Manjares caseros .
Sabores de mi infancia habanera
Cuando pienso en mi infancia, no me llega primero una imagen:
me llega un olor.
El dulzón del boniato hervido, aplastado con un tenedor en un plato de loza blanca, mientras el vapor empañaba los cristales del comedor. Mi madre decía que el boniato había que comerlo calentico, porque frío perdía la gracia. Le echaba un hilo de miel o un poco de azúcar prieta, y aquel plato sencillo se volvía banquete de domingo.
El fufú de plátano tenía su propio ritmo.
El sonido del majador de madera contra la cazuela, el ajo chispeando en el sartén, y el olor del chicharrón cayendo sobre el puré caliente. Era su música, su manera de decirnos que el almuerzo estaba casi listo. En esa mezcla de aromas y risas, la casa entera parecía tener alma.
Las torrijas llegaban en Semana Santa, doradas en el aceite, bañadas con miel y canela. Mi madre las preparaba con pan del día anterior, “porque el pan duro agarra mejor el almíbar”, decía. Yo esperaba que enfriaran para chupar los bordes caramelizados, mientras el olor a azúcar quemada llenaba el aire como un perfume de infancia.
La harina en dulce era la merienda de las tardes de lluvia.
Yo me sentaba en el portal, mirando cómo el agua corría por la calle, y ella me traía el cuenco humeante, espeso, con vainilla y un punto de sal. Aquella harina sabía a consuelo, a abrigo, a la calma de saber que mamá estaba cerca.
El arroz con leche cocinaba despacio, con cáscara de limón y ramita de canela, mientras afuera se oía el pregón del manisero. Todos queríamos raspar el fondo del caldero, donde el azúcar se había dorado y el arroz quedaba pegadito.

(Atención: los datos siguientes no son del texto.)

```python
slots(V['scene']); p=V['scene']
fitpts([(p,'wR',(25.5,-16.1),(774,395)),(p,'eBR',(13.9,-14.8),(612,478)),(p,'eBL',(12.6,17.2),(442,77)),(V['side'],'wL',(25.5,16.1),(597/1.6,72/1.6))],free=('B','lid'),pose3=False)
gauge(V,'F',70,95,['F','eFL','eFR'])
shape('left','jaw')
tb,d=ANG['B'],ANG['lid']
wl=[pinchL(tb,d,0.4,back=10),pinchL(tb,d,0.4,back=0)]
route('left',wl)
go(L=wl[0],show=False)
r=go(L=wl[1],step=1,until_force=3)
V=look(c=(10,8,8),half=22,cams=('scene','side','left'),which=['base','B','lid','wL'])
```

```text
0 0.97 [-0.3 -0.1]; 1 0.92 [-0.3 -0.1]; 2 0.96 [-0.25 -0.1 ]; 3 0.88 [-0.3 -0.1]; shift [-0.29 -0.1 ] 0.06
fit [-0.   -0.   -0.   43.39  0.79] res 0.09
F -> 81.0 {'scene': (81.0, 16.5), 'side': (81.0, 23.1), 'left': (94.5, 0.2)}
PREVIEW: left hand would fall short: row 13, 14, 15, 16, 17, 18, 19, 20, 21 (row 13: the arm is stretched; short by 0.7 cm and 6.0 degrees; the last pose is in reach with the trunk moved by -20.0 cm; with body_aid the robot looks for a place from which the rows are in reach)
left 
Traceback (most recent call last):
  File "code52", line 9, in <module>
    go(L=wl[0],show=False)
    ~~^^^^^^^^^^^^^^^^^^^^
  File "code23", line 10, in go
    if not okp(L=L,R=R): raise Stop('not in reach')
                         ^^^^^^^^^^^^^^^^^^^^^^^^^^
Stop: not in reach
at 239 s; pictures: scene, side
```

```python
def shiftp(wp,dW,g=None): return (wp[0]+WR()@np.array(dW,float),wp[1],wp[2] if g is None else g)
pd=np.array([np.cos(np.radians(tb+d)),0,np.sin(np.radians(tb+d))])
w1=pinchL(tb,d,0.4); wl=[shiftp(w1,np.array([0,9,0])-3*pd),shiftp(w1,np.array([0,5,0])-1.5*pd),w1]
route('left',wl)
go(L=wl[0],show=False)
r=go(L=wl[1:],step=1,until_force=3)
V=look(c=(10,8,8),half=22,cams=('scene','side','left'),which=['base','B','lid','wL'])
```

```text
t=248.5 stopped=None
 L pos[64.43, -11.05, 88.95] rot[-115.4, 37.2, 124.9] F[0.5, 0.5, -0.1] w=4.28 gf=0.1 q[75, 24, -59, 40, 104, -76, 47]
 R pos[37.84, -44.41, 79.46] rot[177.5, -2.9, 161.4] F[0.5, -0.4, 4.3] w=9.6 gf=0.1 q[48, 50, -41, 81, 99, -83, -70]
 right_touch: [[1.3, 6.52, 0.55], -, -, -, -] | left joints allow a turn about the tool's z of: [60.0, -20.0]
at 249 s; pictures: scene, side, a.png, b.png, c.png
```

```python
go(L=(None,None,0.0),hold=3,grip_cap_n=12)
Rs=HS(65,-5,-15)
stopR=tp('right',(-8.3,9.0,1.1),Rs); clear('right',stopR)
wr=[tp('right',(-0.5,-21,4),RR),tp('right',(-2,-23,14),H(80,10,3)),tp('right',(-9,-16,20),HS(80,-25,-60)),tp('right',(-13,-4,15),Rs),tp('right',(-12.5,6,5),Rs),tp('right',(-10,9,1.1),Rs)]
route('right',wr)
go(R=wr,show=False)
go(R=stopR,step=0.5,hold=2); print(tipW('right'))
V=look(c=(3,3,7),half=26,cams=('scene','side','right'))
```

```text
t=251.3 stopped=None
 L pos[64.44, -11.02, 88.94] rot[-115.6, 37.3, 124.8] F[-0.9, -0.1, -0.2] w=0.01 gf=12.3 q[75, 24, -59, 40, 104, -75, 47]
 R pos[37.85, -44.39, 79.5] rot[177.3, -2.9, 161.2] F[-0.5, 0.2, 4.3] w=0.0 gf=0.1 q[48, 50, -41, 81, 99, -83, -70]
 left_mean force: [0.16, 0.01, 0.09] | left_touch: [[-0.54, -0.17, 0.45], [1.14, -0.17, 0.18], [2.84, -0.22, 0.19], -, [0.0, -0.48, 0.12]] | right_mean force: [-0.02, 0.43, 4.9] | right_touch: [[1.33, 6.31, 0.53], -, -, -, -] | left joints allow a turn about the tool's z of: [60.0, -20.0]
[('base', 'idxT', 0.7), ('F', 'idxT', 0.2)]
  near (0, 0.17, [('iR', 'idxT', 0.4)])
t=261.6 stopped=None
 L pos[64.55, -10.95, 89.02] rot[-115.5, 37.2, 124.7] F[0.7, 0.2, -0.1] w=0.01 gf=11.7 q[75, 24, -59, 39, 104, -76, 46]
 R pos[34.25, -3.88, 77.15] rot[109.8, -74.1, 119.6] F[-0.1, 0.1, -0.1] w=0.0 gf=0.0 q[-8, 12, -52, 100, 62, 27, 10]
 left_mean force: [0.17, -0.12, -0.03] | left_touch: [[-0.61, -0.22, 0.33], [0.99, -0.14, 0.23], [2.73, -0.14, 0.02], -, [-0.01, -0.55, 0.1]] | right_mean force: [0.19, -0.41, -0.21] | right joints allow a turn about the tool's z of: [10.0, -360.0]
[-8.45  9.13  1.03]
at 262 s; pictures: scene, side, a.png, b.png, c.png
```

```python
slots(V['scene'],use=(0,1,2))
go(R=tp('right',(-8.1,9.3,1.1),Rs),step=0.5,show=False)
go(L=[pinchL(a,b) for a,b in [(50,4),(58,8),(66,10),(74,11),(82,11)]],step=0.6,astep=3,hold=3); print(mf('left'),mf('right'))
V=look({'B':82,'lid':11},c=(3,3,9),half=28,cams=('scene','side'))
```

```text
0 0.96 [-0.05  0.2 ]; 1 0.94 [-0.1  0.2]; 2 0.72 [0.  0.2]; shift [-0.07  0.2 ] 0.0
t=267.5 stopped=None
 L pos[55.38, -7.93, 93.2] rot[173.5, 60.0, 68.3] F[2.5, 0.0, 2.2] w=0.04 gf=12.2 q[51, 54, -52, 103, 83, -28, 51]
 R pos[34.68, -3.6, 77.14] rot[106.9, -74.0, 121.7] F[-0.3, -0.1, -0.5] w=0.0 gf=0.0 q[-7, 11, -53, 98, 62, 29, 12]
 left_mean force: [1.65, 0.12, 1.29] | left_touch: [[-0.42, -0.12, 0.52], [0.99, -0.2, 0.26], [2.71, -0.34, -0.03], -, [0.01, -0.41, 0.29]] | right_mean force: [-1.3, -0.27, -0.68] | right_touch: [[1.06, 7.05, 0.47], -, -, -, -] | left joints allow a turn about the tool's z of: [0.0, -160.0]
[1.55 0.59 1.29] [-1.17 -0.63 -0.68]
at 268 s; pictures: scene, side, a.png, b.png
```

Era un dulce de pobres, decían, pero en casa tenía sabor a celebración.
El majarete, con su perfume de maíz tierno, era un trabajo de amor.
Mi madre colaba el maíz a mano, con paciencia, y revolvía la mezcla hasta que espesaba. Servía las porciones en platillos pequeños, espolvoreadas con canela, y me decía: “Ten cuidado, que quema”. A veces no podía esperar, y me quemaba igual. Pero era un fuego dulce, de esos que no duelen.
Los platanitos maduros fritos eran el anuncio del almuerzo.
El aceite chispeando, el olor dulce del plátano dorado, el arroz blanco esperando al lado. No había fiesta sin ellos.
Las mariquitas y las papitas fritas eran cosa de sábado.
Las hacía finitas, crujientes, y las servía en un cucurucho de papel. Yo salía al portal con ellas todavía calientes, y el mundo parecía sencillo y suficiente.
Y las frituras de yuca… esas eran su orgullo.
Crocantes por fuera, suaves por dentro. Las hacía en ocasiones especiales, cuando quería que el día terminara con alegría. El olor llenaba toda la casa, quedaba pegado a la ropa, a las cortinas, a los recuerdos.
Cada plato tenía su historia, su momento, su ternura.
Mi madre no cocinaba solo comida: cocinaba cariño, paciencia y hogar.
En aquella Habana de los años setenta y ochenta, no teníamos mucho,
pero teníamos eso:
una cocina viva, un corazón encendido,
y el sabor eterno de la infancia latiendo entre los olores del fogón.